Of course, the thing that Vanderbilt has been the leader in, and continues to be a leader in, is precision medicine—finding out the right treatment for the right patients, finding out what makes somebody more susceptible to a certain treatment or less susceptible. We guide the treatment to the right people so they can get the best benefit from the outset. Those are the things that excite me.

What do you think the biggest takeaway was from this meeting?

Because this was a value-based medicine conference, I think one of the things that should come through is that the things that we just talked about are all about value.

If you start a person with the treatment that they're most likely to benefit from, from the very beginning, and you take the people who are less likely to benefit to something else, you're not going to waste as much value of either their time, their effort, their lives, the cost, all that stuff is not going to be wasted on people who aren't going to derive benefit. So, personalized medicine really helps with that.

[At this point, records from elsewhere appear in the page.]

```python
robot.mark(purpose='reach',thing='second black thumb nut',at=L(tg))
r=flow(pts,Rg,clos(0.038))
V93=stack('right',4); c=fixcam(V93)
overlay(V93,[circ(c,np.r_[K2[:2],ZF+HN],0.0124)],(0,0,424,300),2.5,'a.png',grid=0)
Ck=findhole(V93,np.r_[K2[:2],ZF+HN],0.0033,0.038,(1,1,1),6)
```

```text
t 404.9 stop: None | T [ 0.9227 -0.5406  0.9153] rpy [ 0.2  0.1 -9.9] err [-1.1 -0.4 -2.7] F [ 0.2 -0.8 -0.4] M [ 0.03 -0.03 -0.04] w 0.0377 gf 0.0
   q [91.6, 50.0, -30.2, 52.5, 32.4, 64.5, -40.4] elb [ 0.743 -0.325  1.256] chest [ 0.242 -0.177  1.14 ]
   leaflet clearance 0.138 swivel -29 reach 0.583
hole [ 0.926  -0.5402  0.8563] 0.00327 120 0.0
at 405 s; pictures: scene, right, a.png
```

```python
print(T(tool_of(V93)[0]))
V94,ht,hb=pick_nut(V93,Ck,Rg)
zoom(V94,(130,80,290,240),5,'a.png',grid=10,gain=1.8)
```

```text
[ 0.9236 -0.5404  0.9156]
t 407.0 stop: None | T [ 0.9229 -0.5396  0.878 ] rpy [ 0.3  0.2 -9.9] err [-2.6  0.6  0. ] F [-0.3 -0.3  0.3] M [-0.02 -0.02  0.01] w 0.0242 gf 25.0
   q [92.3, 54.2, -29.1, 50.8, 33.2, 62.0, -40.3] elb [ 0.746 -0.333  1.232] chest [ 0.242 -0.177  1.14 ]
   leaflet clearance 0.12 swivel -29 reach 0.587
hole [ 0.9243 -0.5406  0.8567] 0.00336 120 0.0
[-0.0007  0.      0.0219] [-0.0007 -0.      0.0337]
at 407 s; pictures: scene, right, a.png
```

The multidisciplinary management where you choose what is considered to be the best option for that person based on their history, based on all the data that we have about them, taking that course of therapy is most likely giving the best value for their medical dollars, so to speak, if you want to call value-based.

For me, it's the value that they place on their lives, which is the most valuable thing they have, that we can give them the best chance of having the best quality and quantity of life possible.